Rare Day
It was my bright-eyed boy pointed out
The stark, stacked, sandstone blocks of NCAR
Flattened against the thrust-up titan slabs,
Brute crown above the muted fields and town;
My own eye was drawn to their bisection
By Ash-brushed, flat-bottomed barrier of cloud
Which imposed over our nearest future
Its damp assay, its rainy day reckoning.
Sunshine still scattered its accustomed
Hospitality, clearly non-sempiternal,
Cooling beneath the peaked cumulus cap,
Highlighting its own retreat, bent back
From early trot of oversized raindrops.
I, day-dreaming the leonine color
Of wildfire along the Poudre northwest,
The Hewlett harassing the gristled green
Around Greyrock, my former hiking grounds.
The wildfire had grown all week beyond hope
Of containment without the weather's help.
It's overwrought to join the starred tokens
Of this gratefully anticipated
Wet front into Herakles engaged in
Muscle-bound relief, the least complex
In character of superman labors,
But that's what it does to you, this landscape
That struts its favor even against
Parnassos and Olympos, that lures me
To unreasonable covetousness
Of its storied bounties, this obvious haunt
Of the myth-sized, rock-fired fantastical.
Or is that just my gaze, imported poet's?
My boy with his bright eye at myth-hound age
Lights first upon the box of exhibits,
The petting-zoo displays of atmosphere
And space, the gadgetry that tells utter
Tales of solar wind out to heliopause,
Bow shock and Van Allen radiation belts.
It's already old hat, these mist-moistened
Mountains, the fresh, tumbling swell of Poudre,
Of St. Vrain after rain such as today's.
My children, born of this land already
Leap from the world's rooftop to weirding fire
Of blue jets, sprites, aurorae and beyond.

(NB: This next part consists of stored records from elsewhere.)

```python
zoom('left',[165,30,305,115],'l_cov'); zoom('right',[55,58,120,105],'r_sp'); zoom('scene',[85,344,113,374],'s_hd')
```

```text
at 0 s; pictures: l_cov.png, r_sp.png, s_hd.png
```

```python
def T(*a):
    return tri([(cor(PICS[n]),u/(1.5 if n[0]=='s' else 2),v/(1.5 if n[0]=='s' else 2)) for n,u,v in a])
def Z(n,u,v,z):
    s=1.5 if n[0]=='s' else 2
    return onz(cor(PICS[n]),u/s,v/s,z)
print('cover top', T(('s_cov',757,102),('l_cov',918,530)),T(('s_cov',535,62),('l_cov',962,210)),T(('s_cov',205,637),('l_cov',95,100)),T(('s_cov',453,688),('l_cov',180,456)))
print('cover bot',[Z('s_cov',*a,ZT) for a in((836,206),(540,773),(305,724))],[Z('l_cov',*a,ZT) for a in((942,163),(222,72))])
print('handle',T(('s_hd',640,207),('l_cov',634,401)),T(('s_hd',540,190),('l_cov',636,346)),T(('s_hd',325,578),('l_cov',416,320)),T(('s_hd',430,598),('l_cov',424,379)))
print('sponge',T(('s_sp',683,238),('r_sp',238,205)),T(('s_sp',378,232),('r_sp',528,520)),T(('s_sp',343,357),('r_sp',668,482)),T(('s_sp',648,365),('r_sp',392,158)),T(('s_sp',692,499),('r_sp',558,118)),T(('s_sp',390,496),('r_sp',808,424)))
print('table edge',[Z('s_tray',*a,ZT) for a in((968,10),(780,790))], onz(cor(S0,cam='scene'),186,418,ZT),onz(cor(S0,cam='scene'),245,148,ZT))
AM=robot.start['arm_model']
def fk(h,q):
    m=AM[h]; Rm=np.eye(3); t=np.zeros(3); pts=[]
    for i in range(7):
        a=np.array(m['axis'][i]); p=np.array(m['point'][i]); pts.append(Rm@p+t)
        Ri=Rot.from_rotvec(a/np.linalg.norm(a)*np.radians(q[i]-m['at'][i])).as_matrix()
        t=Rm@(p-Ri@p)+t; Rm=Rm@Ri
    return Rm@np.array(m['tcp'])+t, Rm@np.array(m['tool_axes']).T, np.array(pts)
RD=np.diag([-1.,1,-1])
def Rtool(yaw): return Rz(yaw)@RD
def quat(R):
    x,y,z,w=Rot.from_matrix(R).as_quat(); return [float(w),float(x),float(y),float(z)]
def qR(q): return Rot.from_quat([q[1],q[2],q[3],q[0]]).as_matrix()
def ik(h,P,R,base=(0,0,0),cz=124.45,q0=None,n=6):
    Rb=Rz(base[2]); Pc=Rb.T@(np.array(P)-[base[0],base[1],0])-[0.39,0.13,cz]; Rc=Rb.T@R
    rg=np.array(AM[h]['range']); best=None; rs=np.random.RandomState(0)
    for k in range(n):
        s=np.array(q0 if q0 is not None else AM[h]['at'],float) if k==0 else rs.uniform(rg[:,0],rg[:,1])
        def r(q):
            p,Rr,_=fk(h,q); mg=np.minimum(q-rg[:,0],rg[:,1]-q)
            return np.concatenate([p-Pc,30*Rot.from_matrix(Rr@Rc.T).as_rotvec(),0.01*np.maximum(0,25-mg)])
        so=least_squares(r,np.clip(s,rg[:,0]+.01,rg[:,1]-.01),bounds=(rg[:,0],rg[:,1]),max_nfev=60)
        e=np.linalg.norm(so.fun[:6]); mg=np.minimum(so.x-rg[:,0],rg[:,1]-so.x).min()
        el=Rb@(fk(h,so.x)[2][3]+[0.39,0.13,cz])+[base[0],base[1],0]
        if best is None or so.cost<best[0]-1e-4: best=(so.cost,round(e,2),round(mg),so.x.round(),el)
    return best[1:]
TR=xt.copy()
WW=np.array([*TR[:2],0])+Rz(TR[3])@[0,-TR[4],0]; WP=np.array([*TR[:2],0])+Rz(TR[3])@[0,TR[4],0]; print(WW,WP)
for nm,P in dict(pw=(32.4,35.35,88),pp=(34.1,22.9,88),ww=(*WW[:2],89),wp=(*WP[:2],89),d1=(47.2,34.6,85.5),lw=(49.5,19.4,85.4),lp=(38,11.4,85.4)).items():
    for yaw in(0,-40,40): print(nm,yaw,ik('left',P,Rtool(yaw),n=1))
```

They mind effects of real or imagined
Space weather on their playtime devices.
I see myself as grounding of those circuits,
Providing home perspective for their flights,
Set to vault unmeasured kilometers.
My generation having pushed to the edge
The ecosystems we fancy ourselves
Fit to steward, the young next must relieve
The earth of some portion of our burdens,
Begin to put out the fire of their numbers.
For today, the word is: "Look son! Do look!
The red-grey-green Flatirons and that spreading
Bundle at their crown! A rain day for your
Soccer season finals, and afterward,
Over hot chocolate, I've a few legends,
Tales suitable for just such a rare day."